Germans have beer in vending machines at their places of employment...What's that got to do with what God says about the issue??? You s'pose God got a little tipsy on ocassion???
That may be since I'm sure that if you drink enough of 'His Blood' at your church, you will get a little tipsy as well...
Actually, I don’t typically drink the Precious Blood because I go to the Old Mass.
I was being a bit glib, I’ll admit. But there’s a real point underlying what I’m saying here. Namely, that these New Testament events didn’t take place in 20th century America, they took place in the Mediterranean 1st century.

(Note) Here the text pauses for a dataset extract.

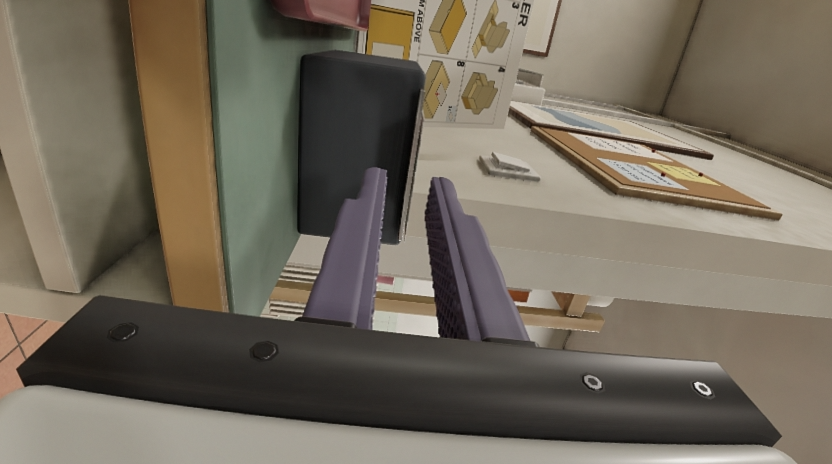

And those cultures back then (and today) did not by any means have any such severe stricture against fermented wine as some American folks think. If this meant grape juice all along and if wine was condemned, then it’s a little funny isn’t it, that Jews and Italians and Greeks still drink it.
As to new wine (tirosh) being qualitatively different from old wine, may I point out Hosea 4:11 “Whoredom and wine and new wine take away the heart.” It sounds to me like there were some alcoholic effects in that new wine that Hosea was talking about.

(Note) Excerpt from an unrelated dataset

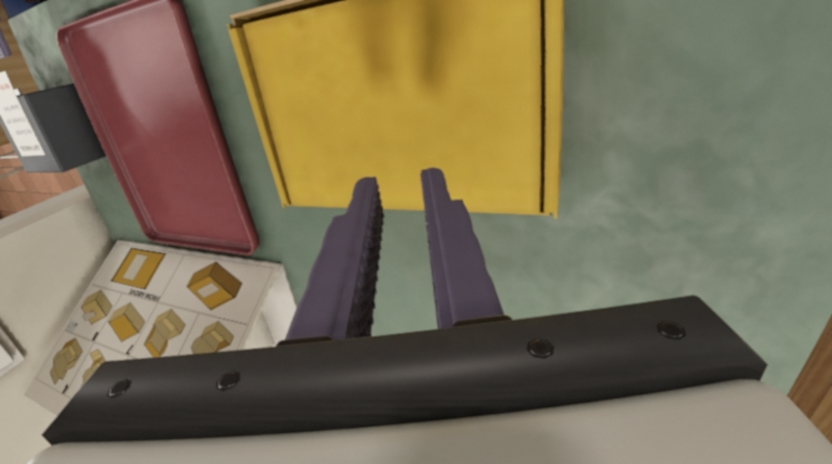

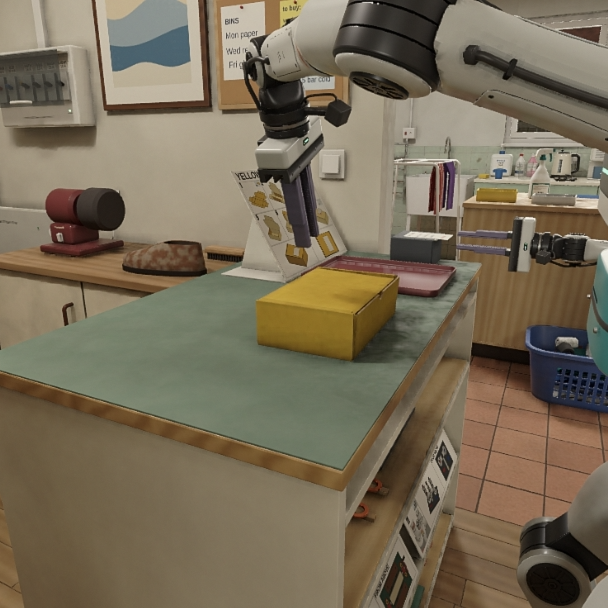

New wine may well have been partially fermented. It may have been made from the must after it was pressed (my dad does this). I don’t think anyone can say categorically it was not fermented *at all*.
Hmm.. I haven’t felt any beholden-ness (is that a word?) to the ‘blessed mother.’ wonder why that is.
I also haven’t felt compelled to regard bread and wine/juice as the literal body and blood of the Lord and therefore idolize it. Hmm... Yet I have survived quite a few of those ‘dark nights of the soul’ — and never doubted the way she seems to have.
I was baptized Lutheran.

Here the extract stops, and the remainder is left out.